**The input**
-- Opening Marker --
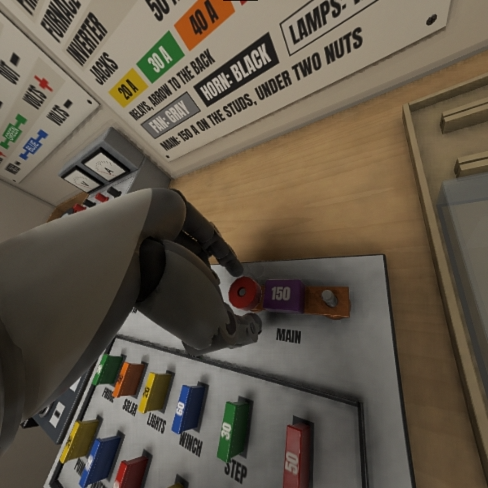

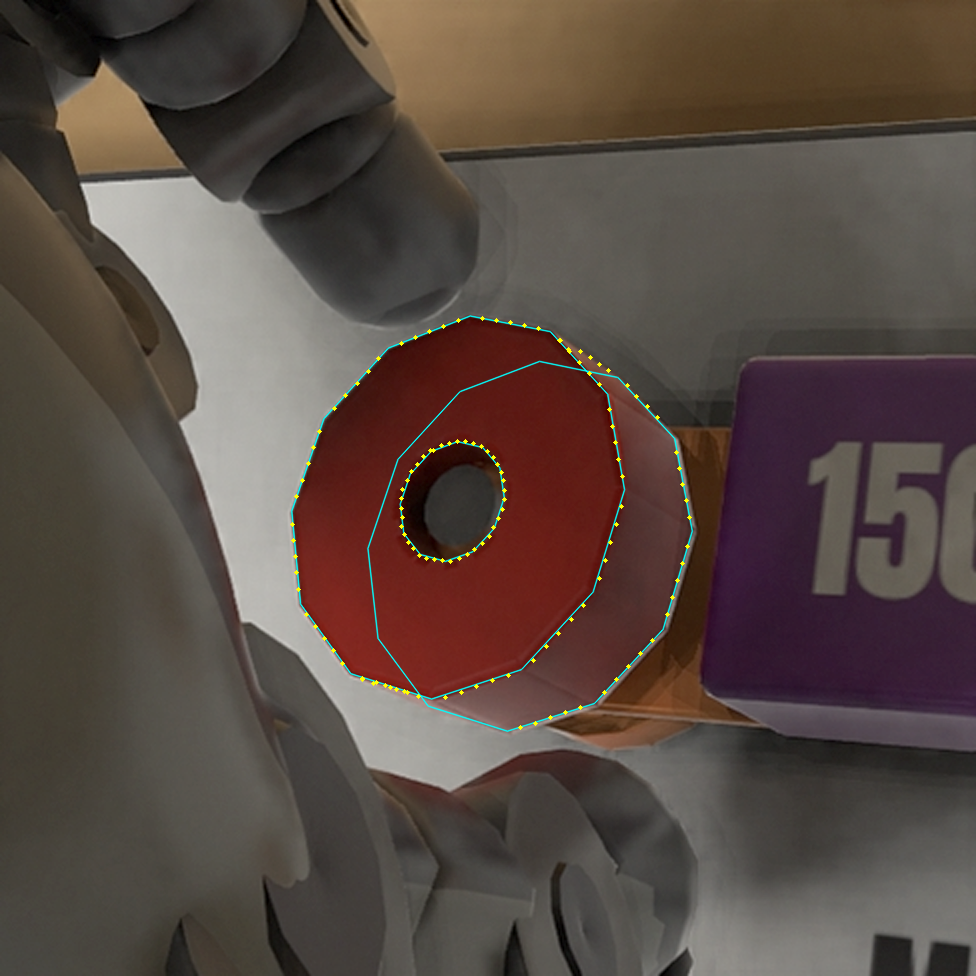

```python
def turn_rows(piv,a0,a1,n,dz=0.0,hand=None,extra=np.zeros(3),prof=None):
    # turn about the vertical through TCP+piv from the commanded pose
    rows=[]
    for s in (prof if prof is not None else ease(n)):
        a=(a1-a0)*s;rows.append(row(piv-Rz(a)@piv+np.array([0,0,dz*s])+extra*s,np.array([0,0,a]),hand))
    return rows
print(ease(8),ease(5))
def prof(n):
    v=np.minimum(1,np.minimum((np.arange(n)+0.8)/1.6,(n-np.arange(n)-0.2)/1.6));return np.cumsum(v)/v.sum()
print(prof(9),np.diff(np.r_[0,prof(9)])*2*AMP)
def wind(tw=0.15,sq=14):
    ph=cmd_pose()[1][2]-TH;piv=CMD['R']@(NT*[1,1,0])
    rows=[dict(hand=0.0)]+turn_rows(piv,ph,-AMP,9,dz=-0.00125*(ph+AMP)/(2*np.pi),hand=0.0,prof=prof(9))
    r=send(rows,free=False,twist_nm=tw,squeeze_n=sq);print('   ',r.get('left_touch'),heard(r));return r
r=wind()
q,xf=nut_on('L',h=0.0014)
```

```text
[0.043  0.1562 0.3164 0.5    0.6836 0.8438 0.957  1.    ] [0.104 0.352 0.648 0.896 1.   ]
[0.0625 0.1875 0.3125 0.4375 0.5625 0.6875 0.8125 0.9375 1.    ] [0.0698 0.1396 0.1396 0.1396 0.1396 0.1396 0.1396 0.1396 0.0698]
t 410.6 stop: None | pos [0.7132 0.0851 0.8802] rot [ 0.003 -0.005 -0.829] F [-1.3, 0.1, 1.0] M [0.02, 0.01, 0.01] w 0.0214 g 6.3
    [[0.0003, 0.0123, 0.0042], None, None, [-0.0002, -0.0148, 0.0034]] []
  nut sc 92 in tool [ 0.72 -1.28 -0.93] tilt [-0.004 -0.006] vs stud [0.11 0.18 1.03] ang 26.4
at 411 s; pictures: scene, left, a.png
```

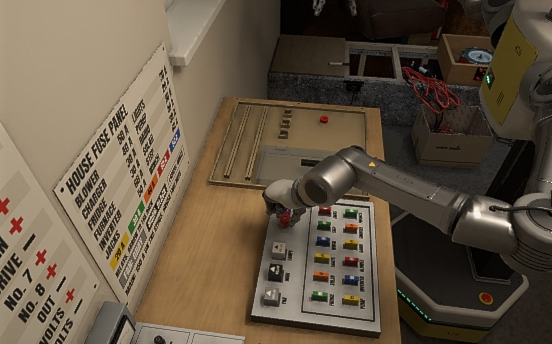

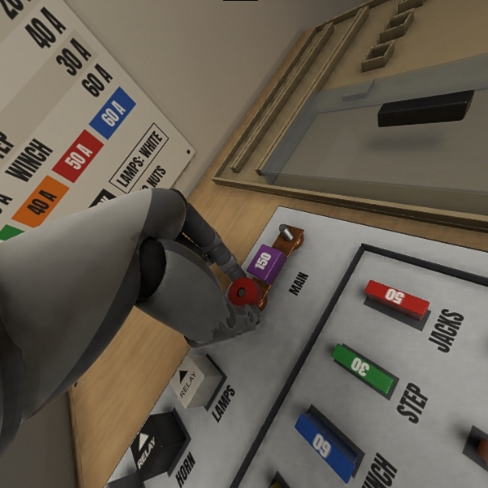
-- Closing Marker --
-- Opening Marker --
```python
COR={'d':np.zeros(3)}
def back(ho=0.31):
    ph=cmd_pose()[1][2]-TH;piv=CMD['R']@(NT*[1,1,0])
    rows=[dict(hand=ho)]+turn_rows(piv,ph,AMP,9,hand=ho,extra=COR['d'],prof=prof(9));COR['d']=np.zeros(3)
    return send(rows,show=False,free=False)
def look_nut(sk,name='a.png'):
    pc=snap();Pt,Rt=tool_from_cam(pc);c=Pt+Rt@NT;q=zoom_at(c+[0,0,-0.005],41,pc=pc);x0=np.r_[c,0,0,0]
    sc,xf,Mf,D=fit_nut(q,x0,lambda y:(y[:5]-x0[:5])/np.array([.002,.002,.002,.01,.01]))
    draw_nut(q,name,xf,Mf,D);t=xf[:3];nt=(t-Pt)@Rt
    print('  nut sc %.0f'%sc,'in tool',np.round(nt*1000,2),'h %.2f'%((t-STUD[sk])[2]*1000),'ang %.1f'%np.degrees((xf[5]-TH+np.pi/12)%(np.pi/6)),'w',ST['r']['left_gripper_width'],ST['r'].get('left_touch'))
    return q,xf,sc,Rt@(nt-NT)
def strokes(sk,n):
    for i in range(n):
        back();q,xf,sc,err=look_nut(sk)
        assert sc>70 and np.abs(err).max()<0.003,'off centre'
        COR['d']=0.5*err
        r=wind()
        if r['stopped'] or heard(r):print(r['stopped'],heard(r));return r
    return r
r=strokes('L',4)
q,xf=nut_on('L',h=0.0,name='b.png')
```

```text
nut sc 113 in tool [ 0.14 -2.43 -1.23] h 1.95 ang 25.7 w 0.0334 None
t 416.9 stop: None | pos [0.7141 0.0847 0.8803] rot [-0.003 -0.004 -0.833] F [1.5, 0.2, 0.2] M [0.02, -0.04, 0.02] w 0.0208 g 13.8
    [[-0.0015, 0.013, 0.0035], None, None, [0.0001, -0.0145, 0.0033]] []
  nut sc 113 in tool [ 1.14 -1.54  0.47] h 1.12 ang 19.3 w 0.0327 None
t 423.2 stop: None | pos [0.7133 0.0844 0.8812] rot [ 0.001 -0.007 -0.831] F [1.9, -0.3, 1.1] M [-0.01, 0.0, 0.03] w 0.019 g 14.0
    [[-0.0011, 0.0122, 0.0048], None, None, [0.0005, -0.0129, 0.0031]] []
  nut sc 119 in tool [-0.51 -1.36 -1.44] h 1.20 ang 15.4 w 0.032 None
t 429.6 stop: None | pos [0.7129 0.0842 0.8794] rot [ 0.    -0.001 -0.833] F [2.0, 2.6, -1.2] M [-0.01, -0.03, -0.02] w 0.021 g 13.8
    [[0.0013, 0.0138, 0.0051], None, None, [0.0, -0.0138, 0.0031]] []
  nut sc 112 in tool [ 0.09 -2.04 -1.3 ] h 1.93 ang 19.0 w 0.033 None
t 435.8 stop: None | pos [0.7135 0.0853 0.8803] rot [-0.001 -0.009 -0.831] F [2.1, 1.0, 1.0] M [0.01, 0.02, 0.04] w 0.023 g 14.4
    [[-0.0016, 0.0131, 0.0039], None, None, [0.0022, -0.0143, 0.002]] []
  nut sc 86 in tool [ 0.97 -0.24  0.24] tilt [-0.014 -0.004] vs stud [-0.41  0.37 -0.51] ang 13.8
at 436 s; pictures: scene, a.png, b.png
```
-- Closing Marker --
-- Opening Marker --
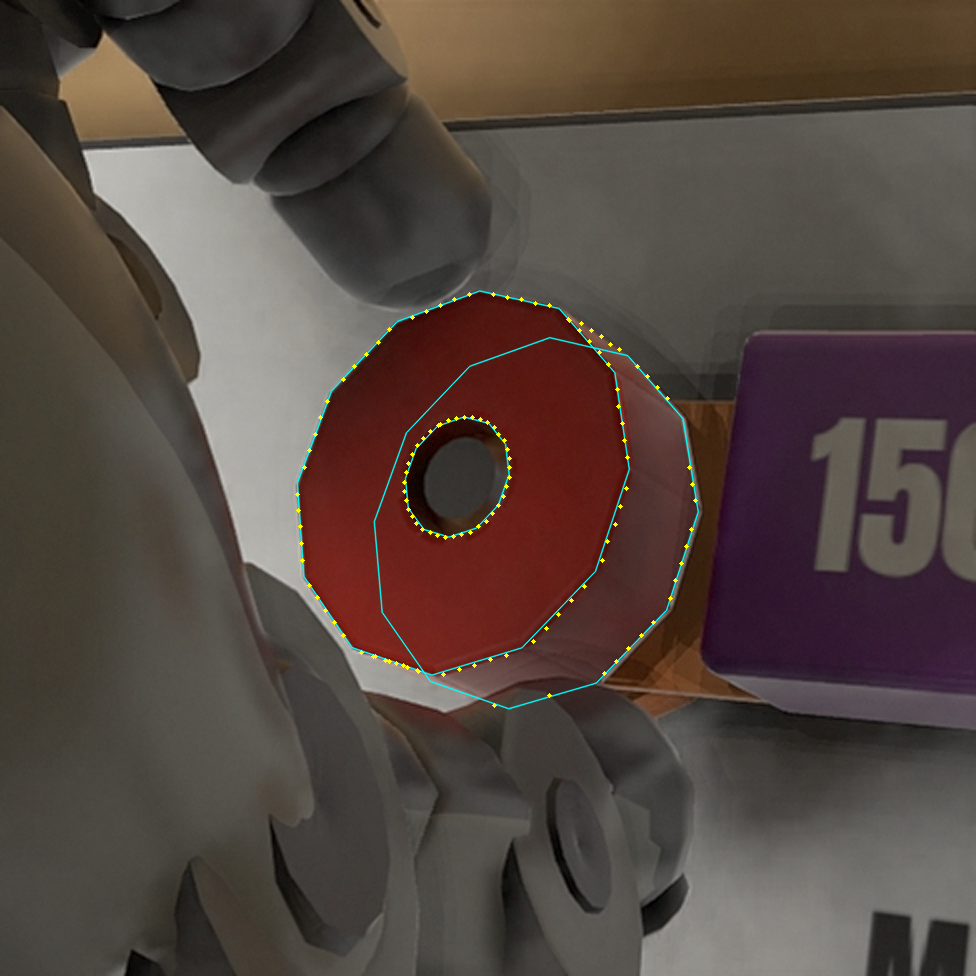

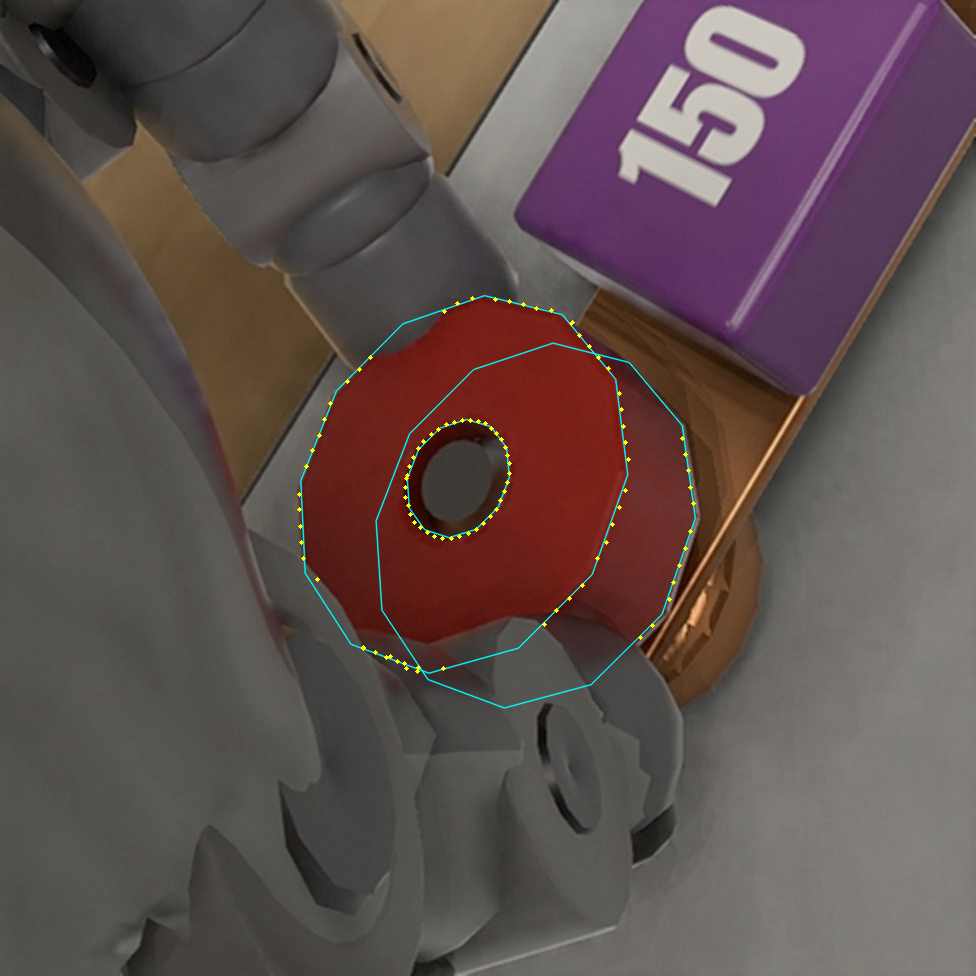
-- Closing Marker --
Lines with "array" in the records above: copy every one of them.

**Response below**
        a=(a1-a0)*s;rows.append(row(piv-Rz(a)@piv+np.array([0,0,dz*s])+extra*s,np.array([0,0,a]),hand))
    sc,xf,Mf,D=fit_nut(q,x0,lambda y:(y[:5]-x0[:5])/np.array([.002,.002,.002,.01,.01]))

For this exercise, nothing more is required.